Книга Леонардо да Винчи. О науке и искусстве, страница 64. Автор книги Габриэль Сеайль

Разделитель для чтения книг в онлайн библиотеке

Онлайн книга «Леонардо да Винчи. О науке и искусстве»

Cтраница 64

Итак, я заключаю: в рукописях Леонардо да Винчи мы находим более точное, чем у Бэкона, представление о науке, ее методе и содержании. Мы видим, с другой стороны, что великий художник начинает науку как ученый: его обширный гений, охватывая все, останавливается и над каждой деталью и, увеличивая число отдельных истин, указывает на их взаимоотношения. Из этих же рукописей мы узнаем, что в эту эпоху он не был одиноким мыслителем, делающим из всего таинственное дело, не имеющего ни прошлого, ни будущего. Вокруг него трудятся над тем же делом – хотя менее плодотворно и уже, наверно, не так гениально – другие люди, художники, путешественники, светские люди, всевозможные независимые умы. Начало современной науки должно быть отодвинуто к XV столетию. Добавлено, что подобно гуманистам, имевшим Платона, Цицерона и Виргилия, так и эти новаторы имели своего древнего, достойного их выбора наставника в лице Архимеда. Человеческий ум, подобно природе, не делает резких скачков. Изучение фактов доказывает беспрерывность прогресса. Следует раз и навсегда отказаться от предрассудка, что Бэкон и Декарт создали науку.

Часть третья
Леонардо да Винчи как художник и ученый. Характер его гения
Первая глава
Леонардо да Винчи как художник и ученый: искусство в науке

I. Связь между свойствами художника и ученого. – Всеобъемлющая любознательность, чувство гармонии. – Освобождение от авторитета в науке и опасность подражательности в живописи.

II. Элемент творчества при научных открытиях: удивление, наблюдение, опыт.

III. Воображение и приемы научного метода: описательные науки.

IV. Роль гипотезы. – Интуитивное воображение. – Чувство аналогий и представление отношений.

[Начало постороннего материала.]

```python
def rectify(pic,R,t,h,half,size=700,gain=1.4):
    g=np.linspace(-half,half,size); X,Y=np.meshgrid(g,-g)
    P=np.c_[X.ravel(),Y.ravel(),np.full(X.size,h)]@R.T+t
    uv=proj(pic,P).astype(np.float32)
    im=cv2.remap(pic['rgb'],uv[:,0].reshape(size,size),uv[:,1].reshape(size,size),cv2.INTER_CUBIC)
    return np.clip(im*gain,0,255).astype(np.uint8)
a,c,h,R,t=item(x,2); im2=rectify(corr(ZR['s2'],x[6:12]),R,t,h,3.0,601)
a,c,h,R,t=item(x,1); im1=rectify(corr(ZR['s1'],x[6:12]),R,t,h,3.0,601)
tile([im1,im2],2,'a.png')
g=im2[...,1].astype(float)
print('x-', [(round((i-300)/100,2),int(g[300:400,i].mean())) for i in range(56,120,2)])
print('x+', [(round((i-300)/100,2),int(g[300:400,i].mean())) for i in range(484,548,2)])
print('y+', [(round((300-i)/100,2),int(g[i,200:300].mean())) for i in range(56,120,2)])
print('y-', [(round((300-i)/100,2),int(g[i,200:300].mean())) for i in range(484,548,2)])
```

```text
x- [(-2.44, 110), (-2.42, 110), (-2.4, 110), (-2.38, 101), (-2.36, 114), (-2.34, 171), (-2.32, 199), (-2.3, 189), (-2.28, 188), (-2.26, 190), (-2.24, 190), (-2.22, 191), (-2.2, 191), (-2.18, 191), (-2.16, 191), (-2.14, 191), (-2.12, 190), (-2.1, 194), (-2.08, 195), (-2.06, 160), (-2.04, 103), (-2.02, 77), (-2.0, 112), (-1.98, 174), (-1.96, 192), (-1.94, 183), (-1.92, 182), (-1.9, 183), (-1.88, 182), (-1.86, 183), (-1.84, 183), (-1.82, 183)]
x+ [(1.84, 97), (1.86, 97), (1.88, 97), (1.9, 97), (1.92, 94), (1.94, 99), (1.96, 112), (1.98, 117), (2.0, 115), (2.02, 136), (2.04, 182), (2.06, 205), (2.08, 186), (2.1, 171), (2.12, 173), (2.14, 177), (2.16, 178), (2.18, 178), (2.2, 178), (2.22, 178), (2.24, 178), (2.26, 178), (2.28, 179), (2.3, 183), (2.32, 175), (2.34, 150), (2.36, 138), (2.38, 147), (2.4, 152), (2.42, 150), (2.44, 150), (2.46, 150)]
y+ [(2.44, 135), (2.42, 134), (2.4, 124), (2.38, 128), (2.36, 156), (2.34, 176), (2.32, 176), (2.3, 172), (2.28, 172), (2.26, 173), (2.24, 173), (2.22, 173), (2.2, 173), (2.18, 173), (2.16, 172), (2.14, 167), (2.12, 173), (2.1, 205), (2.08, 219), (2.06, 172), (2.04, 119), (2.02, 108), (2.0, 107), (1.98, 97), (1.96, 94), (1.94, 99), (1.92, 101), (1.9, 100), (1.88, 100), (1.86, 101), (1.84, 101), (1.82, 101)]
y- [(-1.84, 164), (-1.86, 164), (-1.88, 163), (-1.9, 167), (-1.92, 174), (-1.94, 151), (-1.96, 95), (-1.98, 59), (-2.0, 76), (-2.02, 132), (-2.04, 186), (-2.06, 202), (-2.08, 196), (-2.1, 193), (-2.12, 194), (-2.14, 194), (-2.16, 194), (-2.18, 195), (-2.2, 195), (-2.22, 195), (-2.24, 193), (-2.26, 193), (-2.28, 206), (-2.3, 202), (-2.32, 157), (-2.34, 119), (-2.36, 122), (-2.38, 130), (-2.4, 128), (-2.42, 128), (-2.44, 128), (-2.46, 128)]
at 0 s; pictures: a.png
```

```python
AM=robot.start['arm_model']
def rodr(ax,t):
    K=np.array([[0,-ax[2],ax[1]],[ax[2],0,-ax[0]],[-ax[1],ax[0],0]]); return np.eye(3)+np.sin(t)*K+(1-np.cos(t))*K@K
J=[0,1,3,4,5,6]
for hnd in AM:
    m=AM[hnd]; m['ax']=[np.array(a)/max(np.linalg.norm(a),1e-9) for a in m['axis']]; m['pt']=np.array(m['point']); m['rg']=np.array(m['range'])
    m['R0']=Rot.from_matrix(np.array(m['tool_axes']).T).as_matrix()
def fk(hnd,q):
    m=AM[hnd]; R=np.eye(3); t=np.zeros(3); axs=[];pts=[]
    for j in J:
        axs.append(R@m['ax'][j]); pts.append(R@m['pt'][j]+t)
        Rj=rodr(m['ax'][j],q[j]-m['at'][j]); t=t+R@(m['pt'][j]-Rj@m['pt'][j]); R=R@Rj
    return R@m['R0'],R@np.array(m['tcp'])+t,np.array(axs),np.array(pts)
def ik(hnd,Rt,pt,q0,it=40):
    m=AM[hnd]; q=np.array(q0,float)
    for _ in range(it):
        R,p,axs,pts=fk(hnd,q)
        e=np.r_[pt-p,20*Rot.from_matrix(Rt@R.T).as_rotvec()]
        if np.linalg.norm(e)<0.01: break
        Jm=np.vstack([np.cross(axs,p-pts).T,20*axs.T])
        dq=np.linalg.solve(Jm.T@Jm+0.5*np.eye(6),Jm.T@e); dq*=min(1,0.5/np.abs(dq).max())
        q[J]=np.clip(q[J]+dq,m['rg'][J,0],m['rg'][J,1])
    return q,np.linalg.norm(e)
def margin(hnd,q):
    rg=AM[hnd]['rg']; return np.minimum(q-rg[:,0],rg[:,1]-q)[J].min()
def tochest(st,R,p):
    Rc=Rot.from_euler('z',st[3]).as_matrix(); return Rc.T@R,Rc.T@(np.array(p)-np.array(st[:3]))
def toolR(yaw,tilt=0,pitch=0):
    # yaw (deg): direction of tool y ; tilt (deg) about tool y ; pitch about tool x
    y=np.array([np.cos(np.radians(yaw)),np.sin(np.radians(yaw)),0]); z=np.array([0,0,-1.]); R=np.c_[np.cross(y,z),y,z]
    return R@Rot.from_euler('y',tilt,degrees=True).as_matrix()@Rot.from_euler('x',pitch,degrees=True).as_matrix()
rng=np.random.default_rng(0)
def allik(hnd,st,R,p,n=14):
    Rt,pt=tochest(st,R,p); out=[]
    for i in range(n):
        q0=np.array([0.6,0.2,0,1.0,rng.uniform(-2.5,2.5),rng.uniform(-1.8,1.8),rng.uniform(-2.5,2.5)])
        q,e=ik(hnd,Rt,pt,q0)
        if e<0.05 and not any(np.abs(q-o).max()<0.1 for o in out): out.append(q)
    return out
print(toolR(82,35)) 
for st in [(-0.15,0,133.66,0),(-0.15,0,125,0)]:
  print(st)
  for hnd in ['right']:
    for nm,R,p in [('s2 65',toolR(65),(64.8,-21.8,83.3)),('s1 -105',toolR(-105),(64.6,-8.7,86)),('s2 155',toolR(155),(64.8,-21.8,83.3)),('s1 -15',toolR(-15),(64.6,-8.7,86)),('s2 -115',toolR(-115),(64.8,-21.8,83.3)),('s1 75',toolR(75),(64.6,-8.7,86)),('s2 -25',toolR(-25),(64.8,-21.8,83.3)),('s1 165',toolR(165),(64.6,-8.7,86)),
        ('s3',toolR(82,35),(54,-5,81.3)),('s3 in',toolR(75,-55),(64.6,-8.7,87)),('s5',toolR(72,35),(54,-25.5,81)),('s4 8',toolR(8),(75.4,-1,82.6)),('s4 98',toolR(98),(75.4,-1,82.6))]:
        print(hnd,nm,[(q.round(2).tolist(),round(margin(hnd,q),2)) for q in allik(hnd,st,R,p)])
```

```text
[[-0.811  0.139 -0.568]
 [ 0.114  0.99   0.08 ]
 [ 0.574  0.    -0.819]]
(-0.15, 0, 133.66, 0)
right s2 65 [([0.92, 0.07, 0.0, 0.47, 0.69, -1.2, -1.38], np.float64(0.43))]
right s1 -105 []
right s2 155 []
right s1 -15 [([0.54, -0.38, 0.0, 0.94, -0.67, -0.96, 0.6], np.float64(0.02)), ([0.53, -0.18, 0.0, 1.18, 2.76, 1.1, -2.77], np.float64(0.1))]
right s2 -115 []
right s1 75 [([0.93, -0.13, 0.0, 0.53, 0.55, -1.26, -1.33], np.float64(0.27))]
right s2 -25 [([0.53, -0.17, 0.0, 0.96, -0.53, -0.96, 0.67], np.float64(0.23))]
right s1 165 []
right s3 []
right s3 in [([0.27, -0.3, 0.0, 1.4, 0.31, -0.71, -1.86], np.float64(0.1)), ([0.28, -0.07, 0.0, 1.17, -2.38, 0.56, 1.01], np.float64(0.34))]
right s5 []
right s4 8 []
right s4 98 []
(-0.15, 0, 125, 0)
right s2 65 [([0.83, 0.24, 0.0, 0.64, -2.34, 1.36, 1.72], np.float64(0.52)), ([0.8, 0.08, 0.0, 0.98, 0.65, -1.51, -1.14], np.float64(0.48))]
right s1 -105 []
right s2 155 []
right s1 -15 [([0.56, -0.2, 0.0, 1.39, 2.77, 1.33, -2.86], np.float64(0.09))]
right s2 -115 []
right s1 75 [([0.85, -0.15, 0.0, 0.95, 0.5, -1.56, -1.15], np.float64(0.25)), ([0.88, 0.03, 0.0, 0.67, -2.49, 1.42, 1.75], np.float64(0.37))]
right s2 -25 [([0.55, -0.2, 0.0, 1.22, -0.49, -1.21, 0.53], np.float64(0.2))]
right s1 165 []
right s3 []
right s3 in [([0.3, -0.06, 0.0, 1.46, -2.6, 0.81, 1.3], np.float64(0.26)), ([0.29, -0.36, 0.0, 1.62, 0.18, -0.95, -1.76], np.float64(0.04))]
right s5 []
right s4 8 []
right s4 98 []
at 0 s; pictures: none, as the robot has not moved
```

Теперь, изучив творения Винчи с двух точек зрения – как создания художника и как труд ученого, – мы в состоянии глубже заглянуть во внутреннюю жизнь этого великого ума. Его картины, отражающие, как зеркало, его душу, обрисовывают его образ. Нам хотелось бы обратиться к нему прямо и посмотреть на всего человека. К сожалению, Леонардо, так много писавший, избегал писать о самом себе. Иногда только мимоходом отмечает он какое-нибудь событие и время, но без всяких комментариев. Ему, без сомнения, казалось, что не стоит занимать других тем, что касается только лично его. Нам приходится только утешать себя тем, что человек, который создал «Поклонение волхвов», «Св. Марию», «Джоконду» и изо дня в день в течение более тридцати лет записывал свои мысли, наблюдения и открытия, ничего не скрыл о самом себе. Каждый, кто интересуется больше внутренней жизнью, чем анекдотами, не должен жалеть о незнании, устраняющем пошлую фамильярность.

I

Леонардо – художник и ученый: эта двойственность придает особенный интерес его жизни в глазах психолога. Он, художник, пишет трактат о живописи и устанавливает теоретические принципы искусства, которое он в то же время возрождает. Он больше, чем эстетик, он в буквальном смысле изыскатель положительных истин, он великий ученый. Не ознакомимся ли мы с ним, если нам удастся понять в его умственном складе единство часто столь противоположных способностей, которые он объединяет, не ослабляя их. Его оригинальность заключается в чудной уравновешенности души, в которой приведены в полное соответствие все способности, никогда не согласованные у других людей. Мне кажется, что всеобъемлющая любознательность, независимость от авторитетов, ясное понимание истинно научного метода и его приемов, плодотворные гипотезы – одним словом, все то, что создает научный гений Леонардо, естественно связано с его свободным художественным гением, так как, в сущности говоря, все это только своеобразное проявление истинно человеческой души.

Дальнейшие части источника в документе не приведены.